I take the report to read it. The woman's age is 30 and the report reads "acute myeloblastic leukaemia - end stage". For a moment I do not know how to react. I look at the woman who is still perplexed and waiting for me to say something.

I pause for a moment and say, "Ennaku therila.Neenga doctor kitta kelunga" (I do not know. You please ask the doctor)

She smiles and leaves and I feel devastated. In a chance encounter I now know something extremely vital about this woman's life that she herself does not know yet.

I wish there was something I could do, to give this woman more years to her life. She is 30 and married and probably has children and a whole life to look forward to. So many things to do, so many places to go, so many things to achieve. I wish I could give her some years from my life.

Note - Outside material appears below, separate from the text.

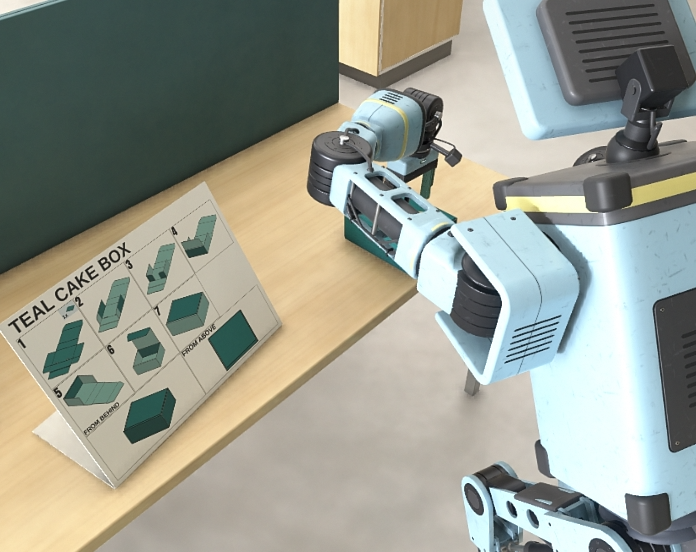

It was so unfair, it was ridiculous. I do not even want to go into theological discourses now because it has been more than three years since I have rejected the concept of God and religion and have turned into an atheist.

Events in my life in the past one year haven't been what I would call perfect. It has been a very trying time for the me and also for the family. My resilience has been tested again and again and again. I have seen absolute highs and devastating lows and have striven hard to maintain my happy cheerful exterior through it all. It has not been easy and physically, mentally and emotionally it has been very draining and continues to be so. Not one to indulge in any kind of self pity I chose to lock everything that happened into the deep recesses of my memory, never to reach into that chamber again.

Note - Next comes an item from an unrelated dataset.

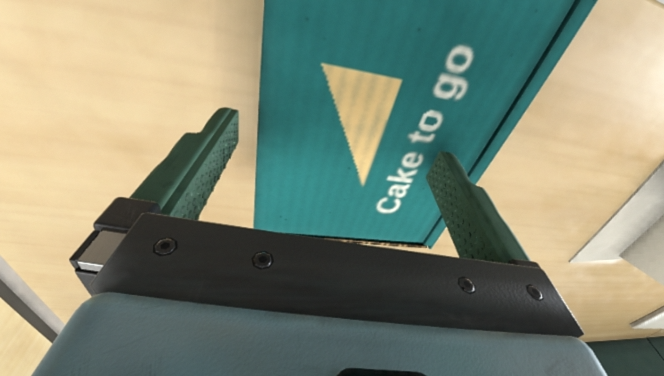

Though I have come out of all that has been happened to me a little stronger, a little wiser, I always thought given half a chance I would exchange my life with absolutely anyone's in this world. Always thought everyone I encountered was much happier and led a more normal life than I did. I craved for normalcy and routine.

For a million dollars and all the happiness in the world I would not want to be that woman.

Right when you think you have reached the lowest ebb in your existence, life comes along and gives you some perspective and makes you stronger again.